Schiavitù moderna e sfruttamento lavorativo: il 28 aprile, dalle 9.30, all’Università Cattolica si parla di chi lavora nell’ombra: il convegno si colloca nell’ambito di EVOLVE, la ricerca triennale co-finanziata dalla Fondazione di Piacenza e Vigevano per portare alla luce lo sfruttamento silenzioso nei luoghi di lavoro
Esistono forme di schiavitù che non lasciano tracce visibili. Colpiscono lavoratori intrappolati in condizioni di sfruttamento che scorrono silenziose sotto la superficie della vita quotidiana. Sono storie senza volto né voce, eppure sono storie di oggi, di questo territorio, di questo Paese.
È da questa consapevolezza che nasce il convegno Spezzare le catene invisibili. Schiavitù moderna e sfruttamento lavorativo, in programma martedì 28 aprile, presso l’Auditorium “Gian Carlo Mazzocchi” dell’Università Cattolica del Sacro Cuore di Piacenza, in via Emilia Parmense 84, dalle ore 9.30 alle 12.00.
L’evento rappresenta uno dei momenti pubblici centrali del progetto EVOLVE – acronimo di Empowering Vulnerable in Organizations and Local Vision against Exploitation, un’ambiziosa ricerca-intervento triennale co-finanziata dalla Fondazione di Piacenza e Vigevano e dall’Università Cattolica del Sacro Cuore. Al cuore del progetto c’è una scommessa precisa: che la sensibilizzazione della comunità locale sia uno strumento concreto di contrasto. Conoscere il problema, nella visione di EVOLVE, è il primo passo per non esserne, anche involontariamente, complici.
Il convegno è organizzato dalla professoressa Anna Maria Fellegara, Prorettore dell’Università Cattolica, e dal professor Riccardo Torelli, docente associato di Economia Aziendale e responsabile scientifico del progetto EVOLVE. La mattinata vedrà attorno allo stesso tavolo magistrati, giuristi, ispettori del lavoro, criminologi e rappresentanti delle istituzioni locali, dando vita a un confronto che intende essere al tempo stesso rigoroso nella sostanza e accessibile nella forma. Un’occasione rara, in una città di medie dimensioni, per affrontare senza retorica ciò che accade nei margini del mercato del lavoro.
Dopo i saluti introduttivi di Marco Allena, Preside della Facoltà di Economia e Giurisprudenza dell’Ateneo, e la moderazione affidata alla professoressa Fellegara, il professor Torelli aprirà i lavori con una relazione sul fenomeno dello sfruttamento lavorativo nella provincia di Piacenza, illustrando i risultati e la metodologia del progetto EVOLVE. A seguire, Nicolò Rossi, ricercatore di Diritto del lavoro, analizzerà le prospettive di intervento sul piano giuslavoristico, ovvero gli strumenti normativi esistenti e le lacune che ancora persistono nella tutela dei lavoratori più vulnerabili.

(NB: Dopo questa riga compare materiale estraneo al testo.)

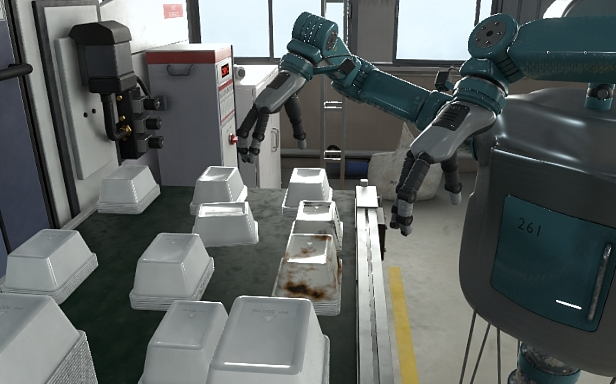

Grazia Pradella, Procuratore Capo della Repubblica di Piacenza, porterà al convegno la prospettiva delle inchieste giudiziarie, restituendo il quadro criminologico che emerge dal lavoro della Procura sul territorio. Alberto Gardina, Direttore dell’Ispettorato Territoriale del Lavoro di Piacenza, illustrerà invece le strategie operative di contrasto alle forme di schiavitù e sfruttamento, tra controlli, segnalazioni e collaborazioni interistituzionali.

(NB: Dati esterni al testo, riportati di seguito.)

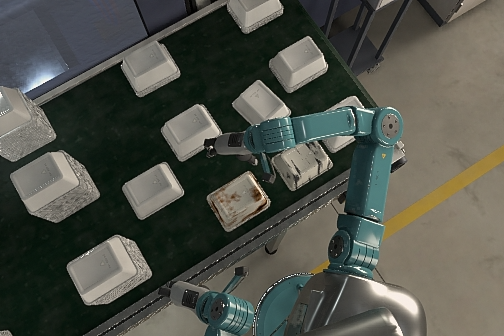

Francesco Centonze, professore ordinario di Diritto penale, approfondisce il nesso tra strutture organizzative — aziende, cooperative, reti di subfornitura — e sfruttamento del lavoro, un tema che tocca direttamente le responsabilità penali degli enti. Chiuderà il convegno Nicoletta Corvi, Assessore alle politiche per l’infanzia e alla solidarietà, Comune di Piacenza, con un intervento dedicato al ruolo che le istituzioni locali possono e devono svolgere nella prevenzione e nella sensibilizzazione della cittadinanza e Barbara Barabaschi, Professore Associato di Sociologia del lavoro della cattolica, che si soffermerà su Fattori di rischio e politiche di prevenzione.